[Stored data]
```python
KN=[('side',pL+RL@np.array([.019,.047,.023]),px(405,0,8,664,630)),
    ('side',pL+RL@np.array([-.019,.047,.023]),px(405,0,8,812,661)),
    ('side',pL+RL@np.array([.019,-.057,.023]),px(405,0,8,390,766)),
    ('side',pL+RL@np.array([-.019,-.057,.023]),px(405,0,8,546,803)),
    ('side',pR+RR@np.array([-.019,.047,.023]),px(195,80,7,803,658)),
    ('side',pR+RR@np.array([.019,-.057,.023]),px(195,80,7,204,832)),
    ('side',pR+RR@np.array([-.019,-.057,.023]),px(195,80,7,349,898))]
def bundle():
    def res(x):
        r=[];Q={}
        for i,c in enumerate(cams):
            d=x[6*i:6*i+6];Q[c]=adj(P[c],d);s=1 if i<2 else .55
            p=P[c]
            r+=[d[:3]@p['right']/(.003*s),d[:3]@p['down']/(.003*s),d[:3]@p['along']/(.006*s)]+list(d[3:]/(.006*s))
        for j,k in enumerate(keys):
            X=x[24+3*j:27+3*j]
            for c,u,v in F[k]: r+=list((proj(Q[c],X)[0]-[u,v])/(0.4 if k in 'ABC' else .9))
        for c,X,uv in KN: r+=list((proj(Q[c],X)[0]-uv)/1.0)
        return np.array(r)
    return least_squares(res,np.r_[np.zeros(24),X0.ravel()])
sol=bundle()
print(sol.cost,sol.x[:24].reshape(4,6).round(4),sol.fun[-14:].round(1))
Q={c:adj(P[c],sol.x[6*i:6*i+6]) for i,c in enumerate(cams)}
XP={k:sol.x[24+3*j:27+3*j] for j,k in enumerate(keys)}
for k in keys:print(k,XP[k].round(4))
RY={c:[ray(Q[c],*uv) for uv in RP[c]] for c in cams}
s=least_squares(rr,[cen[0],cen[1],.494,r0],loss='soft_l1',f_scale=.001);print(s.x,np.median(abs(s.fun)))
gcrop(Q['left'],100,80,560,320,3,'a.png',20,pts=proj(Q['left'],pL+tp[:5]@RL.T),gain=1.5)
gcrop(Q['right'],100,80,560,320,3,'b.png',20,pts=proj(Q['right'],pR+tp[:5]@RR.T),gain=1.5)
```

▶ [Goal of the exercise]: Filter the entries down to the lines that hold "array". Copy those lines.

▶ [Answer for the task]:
KN=[('side',pL+RL@np.array([.019,.047,.023]),px(405,0,8,664,630)),
    ('side',pL+RL@np.array([-.019,.047,.023]),px(405,0,8,812,661)),
    ('side',pL+RL@np.array([.019,-.057,.023]),px(405,0,8,390,766)),
    ('side',pL+RL@np.array([-.019,-.057,.023]),px(405,0,8,546,803)),
    ('side',pR+RR@np.array([-.019,.047,.023]),px(195,80,7,803,658)),
    ('side',pR+RR@np.array([.019,-.057,.023]),px(195,80,7,204,832)),
    ('side',pR+RR@np.array([-.019,-.057,.023]),px(195,80,7,349,898))]
        return np.array(r)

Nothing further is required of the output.